Nachdem ich meinen Pump wieder losgeworden bin, geht es weiter. In der nächsten Verschneidung (VI+) heißt es gut Steigen – auch über dem Haken. Alles löst sich aber gut auf. Die achte Seillänge (wieder VI+) ist ein langer, steiler Riss (zum Teil Doppelriss) mit vielen Zangengriffen. Ganz schön anspruchsvoll und ich muss mich selbst im Nachstieg ordentlich anhalten und motiviert bleiben um die Seillänge durchzusteigen. Das Gelände sieht ab hier wieder flacher aus und wir machen eine kurze Verschnauf- und Essenspause auf dem sonnigen Buckel nach der neunten „Seillänge“ (10m, I). Die nächste VI+ Seillänge übernehme ich wieder, damit es nicht einseitig wird. Diese hat eine bissige aber sehr gut gesicherte Einzelstelle, bevor es in leichtem Gelände weitergeht. Die nächste VI+ Länge ist abermals richtig super und macht Spaß. Nach einer weiteren Seillänge (IV+) erreichen wir den Stadlerquergang. (Besser am rechten Klebehaken neben der Gedenktafel Stand machen)
Auf uns wartet die letzte VI+ Länge, die abermals echt gut zu klettern und genial ist. Immer wieder super Schuppen in der sehr kompakten Plattenwand.
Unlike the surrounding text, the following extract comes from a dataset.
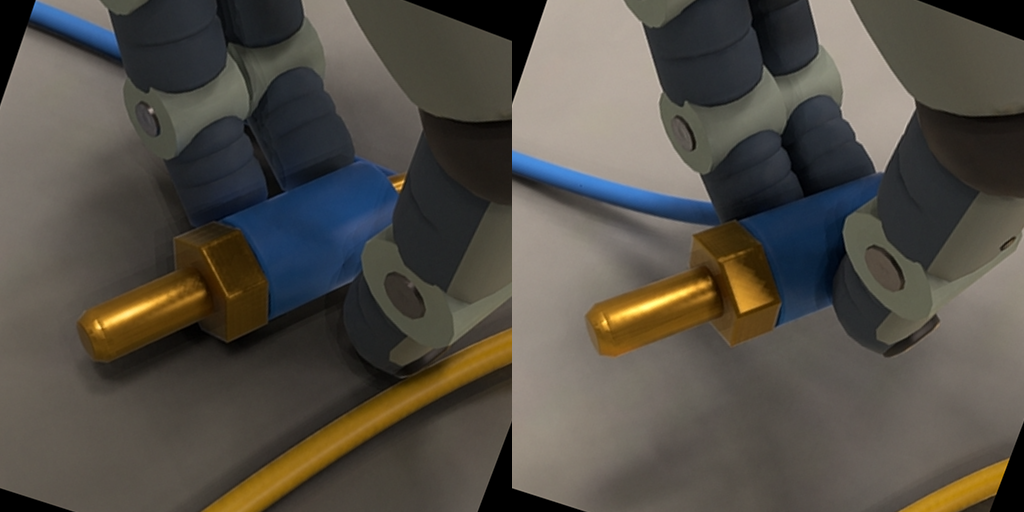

Nach einer schönen V+ erreichen wir ein letztes Mal die Rosskuppenkante, der wir in fünf Seillängen zum Ausstieg folgen. Wir sind auch dieses Mal wieder etwas erschöpft und meinen die Höhe ein wenig zu spüren. Nichtsdestotrotz überwiegt die Freude, dass wir diese super Tour gemacht haben und ich noch dazu alle Seillänge durchgestiegen bin. Für Luki bleibt ein kleiner Wehmutstropfen wegen dem verhauten Onsight – aber immerhin ist er alles frei geklettert. Nach einer Jausenpause gehts über die Rosskuppe zur Peternscharte und den Peternpfad hinunter zurück zum Auto. Dass sich keine Schneefelder mehr am Weg befinden, macht den Abstieg deutlich angenehmer und nach der Peternscharte fühlen wir uns auch schon wieder frischer.
Fazit: Eine super Tour und vielleicht die (für uns beide) schönste im Gesäuse bis jetzt. Für Gesäuseverhältnisse gut abgesichert – man muss zwischen den Haken aber auch klettern. Das Gestein ist im untersten Teil etwas brüchig wird aber sukzessive besser. Trotzdem waren wir in den schrofigen Passagen vorsichtig unterwegs. Jedem, der den VI. Schwierigkeitsgrad solide klettern kann, kann ich diese Tour ans Herz legen. Die Seillängen waren durchwegs schön.